But a strange thing happened as the meal went on. Brendan began to enjoy himself again. All he had to do was force himself not to think about his family. It wasn’t easy, but as he spoke to the other people at the table, and they seemed genuinely excited to meet him, and looked at him with sparkling eyes because he was so interesting, he found it easier. The reactions he got from the Romans were the exact opposite of those he got from people like Scott Calurio. People respected him here. And wasn’t that why he had stayed? Hadn’t he argued to his sisters that this was the better life for him? He couldn’t go back on his word.

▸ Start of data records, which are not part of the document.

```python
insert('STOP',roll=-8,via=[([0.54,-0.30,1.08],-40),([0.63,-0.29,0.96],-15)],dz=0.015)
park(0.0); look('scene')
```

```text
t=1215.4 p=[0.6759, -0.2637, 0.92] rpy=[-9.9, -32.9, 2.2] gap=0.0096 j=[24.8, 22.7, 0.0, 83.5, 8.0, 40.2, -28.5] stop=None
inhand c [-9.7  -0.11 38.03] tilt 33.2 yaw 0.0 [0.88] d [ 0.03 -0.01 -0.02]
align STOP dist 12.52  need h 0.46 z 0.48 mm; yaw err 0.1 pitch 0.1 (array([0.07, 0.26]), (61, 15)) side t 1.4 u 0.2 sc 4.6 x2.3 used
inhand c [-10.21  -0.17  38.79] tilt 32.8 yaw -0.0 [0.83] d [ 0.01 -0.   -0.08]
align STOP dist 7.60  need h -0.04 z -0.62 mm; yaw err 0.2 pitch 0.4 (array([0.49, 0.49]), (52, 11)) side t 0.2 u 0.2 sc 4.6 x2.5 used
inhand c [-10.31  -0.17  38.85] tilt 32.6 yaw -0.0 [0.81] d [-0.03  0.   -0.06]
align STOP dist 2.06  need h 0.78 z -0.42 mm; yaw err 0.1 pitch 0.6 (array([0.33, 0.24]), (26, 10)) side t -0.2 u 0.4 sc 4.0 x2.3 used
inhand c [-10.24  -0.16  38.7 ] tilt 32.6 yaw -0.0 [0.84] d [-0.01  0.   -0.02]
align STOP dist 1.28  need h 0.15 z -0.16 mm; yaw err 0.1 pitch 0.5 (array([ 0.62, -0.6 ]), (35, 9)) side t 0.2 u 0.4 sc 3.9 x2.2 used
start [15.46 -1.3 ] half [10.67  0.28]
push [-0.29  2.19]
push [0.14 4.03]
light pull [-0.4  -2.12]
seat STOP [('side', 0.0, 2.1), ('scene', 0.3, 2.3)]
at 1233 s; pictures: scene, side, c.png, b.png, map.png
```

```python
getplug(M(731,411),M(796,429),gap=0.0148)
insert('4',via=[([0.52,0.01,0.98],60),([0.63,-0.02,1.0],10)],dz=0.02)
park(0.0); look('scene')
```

At the end of the feast, the conversation turned to music. Several guests were asked to perform a song for the emperor. The performances were out-of-tune, warbly, and operatic. When it was Brendan’s turn to sing, he knew he could outdo everyone. He stood up and began a sing-along of his dad’s favorite song, Bruce Springsteen’s “Glory Days.” He felt a bit melancholy at first, singing something that reminded him so much of his father; Brendan and Dr. Walker had sung “Glory Days” together when it was just the two of them in the car, nobody to judge. But then Brendan remembered: That was a long time ago, in a different time and place. Why should I be missing Dad now? He only thinks about himself these days. I’ll bet he’s still back in San Francisco gambling our money away. Meanwhile, I’m the hottest thing in Rome.
The Romans loved Brendan’s performance. They applauded wildly, asking him to sing the song again and again. After the fifth performance, which lasted for fifteen minutes, Occipus declared “Glory Days” to be Rome’s new national anthem.
“You’ll go down in history!” he told Brendan. “A great singer and a great warrior!”
Then things started getting weird.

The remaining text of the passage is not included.